– Так что ж, по-твоему, писатель не должен писать?
– Нет, почему ж, должен. Но должен также и думать о последствиях своего слова. Что, брошенное в толпу, оно сузится, толпа не будет вникать в изначальный смысл.
– Демагогия! Ты всюду ищешь себе оправдания. А ради него и Грибоедова с Тургеневым не пощадишь. Если в толпу кинуть твою мысль, она всех растопчет и проклянет – и до Пушкина доберутся.
– Так мы с тобой все это и наблюдали. И в известной мере – соучаствовали.
– Нет. Я не соучаствовала. Я сопротивлялась. И ты у своего племянника поинтересуйся, к кому на лекции с других потоков ходят, а к кому палкой не загонишь.
– Они выйдут потом в жизнь такими романтиками-идеалистами, а жизнь, где Сенька главенствует, – мордой об стол.
– Ничего, только закалятся. А если безвольные лентяи вроде тебя, то мне их не жалко.
– Тебе, я вижу, никого не жалко.
– А тебя в особенности. Носишься со своей свободой как с писаной торбой, но ты за нее не одной своей судьбой расплатился. Моей – тоже. Я детей хотела. От тебя, между прочим. А ты… Ты меня старой девой оставил.
Вот чем кончаются сентиментальные встречи с лирическим прошлым.
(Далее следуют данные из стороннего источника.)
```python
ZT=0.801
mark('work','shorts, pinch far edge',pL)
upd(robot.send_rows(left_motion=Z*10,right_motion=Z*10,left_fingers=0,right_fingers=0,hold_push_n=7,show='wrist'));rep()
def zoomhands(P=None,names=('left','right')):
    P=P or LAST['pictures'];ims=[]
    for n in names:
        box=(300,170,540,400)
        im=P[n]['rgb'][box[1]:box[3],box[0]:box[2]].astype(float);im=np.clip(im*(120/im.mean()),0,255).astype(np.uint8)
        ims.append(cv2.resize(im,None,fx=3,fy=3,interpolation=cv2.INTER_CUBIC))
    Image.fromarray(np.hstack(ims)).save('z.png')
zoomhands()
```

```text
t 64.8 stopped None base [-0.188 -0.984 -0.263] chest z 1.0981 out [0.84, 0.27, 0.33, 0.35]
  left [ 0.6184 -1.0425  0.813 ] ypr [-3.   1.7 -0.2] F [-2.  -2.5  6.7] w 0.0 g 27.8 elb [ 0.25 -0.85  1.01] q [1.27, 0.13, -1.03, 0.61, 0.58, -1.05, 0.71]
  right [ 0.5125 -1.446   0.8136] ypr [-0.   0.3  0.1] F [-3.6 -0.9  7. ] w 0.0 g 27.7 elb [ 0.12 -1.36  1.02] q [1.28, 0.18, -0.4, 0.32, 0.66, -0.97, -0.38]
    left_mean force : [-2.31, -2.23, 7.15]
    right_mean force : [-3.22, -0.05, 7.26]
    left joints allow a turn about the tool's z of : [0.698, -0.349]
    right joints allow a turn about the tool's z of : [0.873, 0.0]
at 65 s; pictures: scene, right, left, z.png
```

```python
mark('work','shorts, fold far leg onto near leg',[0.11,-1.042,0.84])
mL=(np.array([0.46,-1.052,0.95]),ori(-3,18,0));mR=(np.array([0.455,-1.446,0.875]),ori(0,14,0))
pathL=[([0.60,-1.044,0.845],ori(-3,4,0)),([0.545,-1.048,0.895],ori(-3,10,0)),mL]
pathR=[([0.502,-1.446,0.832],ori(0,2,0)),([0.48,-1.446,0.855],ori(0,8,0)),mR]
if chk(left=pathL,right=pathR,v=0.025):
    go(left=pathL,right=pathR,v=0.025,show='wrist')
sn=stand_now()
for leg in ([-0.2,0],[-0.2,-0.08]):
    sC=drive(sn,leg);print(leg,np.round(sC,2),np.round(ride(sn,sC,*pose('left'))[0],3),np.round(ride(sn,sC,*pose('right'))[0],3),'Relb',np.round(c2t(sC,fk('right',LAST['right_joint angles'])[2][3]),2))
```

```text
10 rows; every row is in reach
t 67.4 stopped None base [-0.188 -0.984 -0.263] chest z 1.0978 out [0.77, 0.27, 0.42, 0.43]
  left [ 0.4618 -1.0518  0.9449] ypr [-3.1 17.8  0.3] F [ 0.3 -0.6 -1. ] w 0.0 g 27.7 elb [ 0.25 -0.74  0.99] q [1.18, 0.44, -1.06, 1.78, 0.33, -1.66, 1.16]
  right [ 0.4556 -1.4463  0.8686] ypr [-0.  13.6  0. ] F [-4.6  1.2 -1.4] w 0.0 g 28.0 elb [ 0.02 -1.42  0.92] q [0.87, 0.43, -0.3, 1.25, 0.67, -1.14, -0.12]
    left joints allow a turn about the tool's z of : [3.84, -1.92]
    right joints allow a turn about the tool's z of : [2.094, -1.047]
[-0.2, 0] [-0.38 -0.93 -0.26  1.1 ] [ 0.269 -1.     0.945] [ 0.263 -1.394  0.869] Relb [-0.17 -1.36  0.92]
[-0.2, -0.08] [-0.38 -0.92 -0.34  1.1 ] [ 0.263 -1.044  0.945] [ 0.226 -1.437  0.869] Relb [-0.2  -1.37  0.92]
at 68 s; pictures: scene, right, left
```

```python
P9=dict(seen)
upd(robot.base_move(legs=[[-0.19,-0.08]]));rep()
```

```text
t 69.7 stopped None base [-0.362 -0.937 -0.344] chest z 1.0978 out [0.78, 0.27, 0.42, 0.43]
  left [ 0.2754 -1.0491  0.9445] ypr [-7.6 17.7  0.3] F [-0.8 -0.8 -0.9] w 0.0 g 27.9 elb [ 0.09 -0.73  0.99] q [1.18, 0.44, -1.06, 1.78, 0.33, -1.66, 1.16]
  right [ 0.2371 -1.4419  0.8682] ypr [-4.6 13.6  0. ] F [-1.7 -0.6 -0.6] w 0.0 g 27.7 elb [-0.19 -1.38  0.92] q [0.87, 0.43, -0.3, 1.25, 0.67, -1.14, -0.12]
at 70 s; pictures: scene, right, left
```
Имени товарища Менжинского
Этих слов, наученный жизнью, Георгий Андреевич, конечно, не произнес. А вертелись на языке. И будь рядом хоть одна душа, которой можно было б довериться, уж точно бы не утерпел. Нет, он сдержанно, на чей-то взгляд слишком уж холодно поблагодарил за заботу и сел на место в первом ряду.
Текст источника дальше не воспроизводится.